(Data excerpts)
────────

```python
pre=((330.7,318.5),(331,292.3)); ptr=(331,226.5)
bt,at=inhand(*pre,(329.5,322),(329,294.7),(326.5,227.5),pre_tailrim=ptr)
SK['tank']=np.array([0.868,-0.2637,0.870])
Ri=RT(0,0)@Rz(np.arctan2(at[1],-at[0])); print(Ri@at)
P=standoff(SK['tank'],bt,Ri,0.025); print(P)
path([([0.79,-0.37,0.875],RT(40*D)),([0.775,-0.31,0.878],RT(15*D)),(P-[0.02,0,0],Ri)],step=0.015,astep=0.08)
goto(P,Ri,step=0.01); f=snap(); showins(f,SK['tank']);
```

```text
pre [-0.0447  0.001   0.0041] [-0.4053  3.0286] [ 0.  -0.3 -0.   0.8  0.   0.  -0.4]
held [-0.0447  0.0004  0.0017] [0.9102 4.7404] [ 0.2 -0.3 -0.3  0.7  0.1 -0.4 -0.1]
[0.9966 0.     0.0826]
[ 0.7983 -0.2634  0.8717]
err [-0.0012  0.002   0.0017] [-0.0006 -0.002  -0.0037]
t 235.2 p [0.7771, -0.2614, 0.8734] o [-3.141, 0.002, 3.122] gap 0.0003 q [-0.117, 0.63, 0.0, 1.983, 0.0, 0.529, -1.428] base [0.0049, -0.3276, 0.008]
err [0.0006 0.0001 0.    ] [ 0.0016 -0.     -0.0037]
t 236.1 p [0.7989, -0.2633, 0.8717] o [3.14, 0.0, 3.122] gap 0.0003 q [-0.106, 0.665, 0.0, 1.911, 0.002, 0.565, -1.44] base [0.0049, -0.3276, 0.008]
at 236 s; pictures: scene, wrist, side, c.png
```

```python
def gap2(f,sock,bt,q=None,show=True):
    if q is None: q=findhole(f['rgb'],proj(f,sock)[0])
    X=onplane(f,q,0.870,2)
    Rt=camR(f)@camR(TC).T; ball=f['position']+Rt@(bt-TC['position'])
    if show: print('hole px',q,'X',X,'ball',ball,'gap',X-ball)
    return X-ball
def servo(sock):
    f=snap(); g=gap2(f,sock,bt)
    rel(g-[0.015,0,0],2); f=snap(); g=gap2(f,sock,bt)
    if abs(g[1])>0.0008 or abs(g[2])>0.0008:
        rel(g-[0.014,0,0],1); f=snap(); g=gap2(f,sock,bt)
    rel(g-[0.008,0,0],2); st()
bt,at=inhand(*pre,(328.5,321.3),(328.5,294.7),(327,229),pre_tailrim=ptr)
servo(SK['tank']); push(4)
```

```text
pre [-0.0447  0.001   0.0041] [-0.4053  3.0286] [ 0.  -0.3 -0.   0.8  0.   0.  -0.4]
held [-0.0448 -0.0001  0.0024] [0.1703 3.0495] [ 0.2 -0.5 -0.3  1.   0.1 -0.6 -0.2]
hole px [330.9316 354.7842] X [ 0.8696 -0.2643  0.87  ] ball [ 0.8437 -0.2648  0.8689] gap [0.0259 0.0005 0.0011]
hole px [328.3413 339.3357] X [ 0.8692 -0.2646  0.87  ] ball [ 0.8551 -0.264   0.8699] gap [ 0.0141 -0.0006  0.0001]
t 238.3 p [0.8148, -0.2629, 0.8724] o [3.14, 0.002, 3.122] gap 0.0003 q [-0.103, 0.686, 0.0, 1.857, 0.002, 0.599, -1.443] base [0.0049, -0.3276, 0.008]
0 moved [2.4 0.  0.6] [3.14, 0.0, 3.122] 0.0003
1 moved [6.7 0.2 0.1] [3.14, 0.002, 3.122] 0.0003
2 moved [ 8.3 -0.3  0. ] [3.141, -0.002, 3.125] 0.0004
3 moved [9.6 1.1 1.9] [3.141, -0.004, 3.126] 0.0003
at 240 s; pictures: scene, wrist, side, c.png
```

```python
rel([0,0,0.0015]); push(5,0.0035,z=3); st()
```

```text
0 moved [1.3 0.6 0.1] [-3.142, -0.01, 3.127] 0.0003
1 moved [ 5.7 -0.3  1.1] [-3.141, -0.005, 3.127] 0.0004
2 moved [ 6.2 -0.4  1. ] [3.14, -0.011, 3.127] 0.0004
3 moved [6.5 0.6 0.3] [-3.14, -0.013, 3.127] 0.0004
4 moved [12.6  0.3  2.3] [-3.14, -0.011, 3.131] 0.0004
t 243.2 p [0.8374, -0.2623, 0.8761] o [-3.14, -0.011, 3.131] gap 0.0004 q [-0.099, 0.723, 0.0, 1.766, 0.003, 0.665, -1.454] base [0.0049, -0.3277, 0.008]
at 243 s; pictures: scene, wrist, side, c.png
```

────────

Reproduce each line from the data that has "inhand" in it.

bt,at=inhand(*pre,(329.5,322),(329,294.7),(326.5,227.5),pre_tailrim=ptr)
bt,at=inhand(*pre,(328.5,321.3),(328.5,294.7),(327,229),pre_tailrim=ptr)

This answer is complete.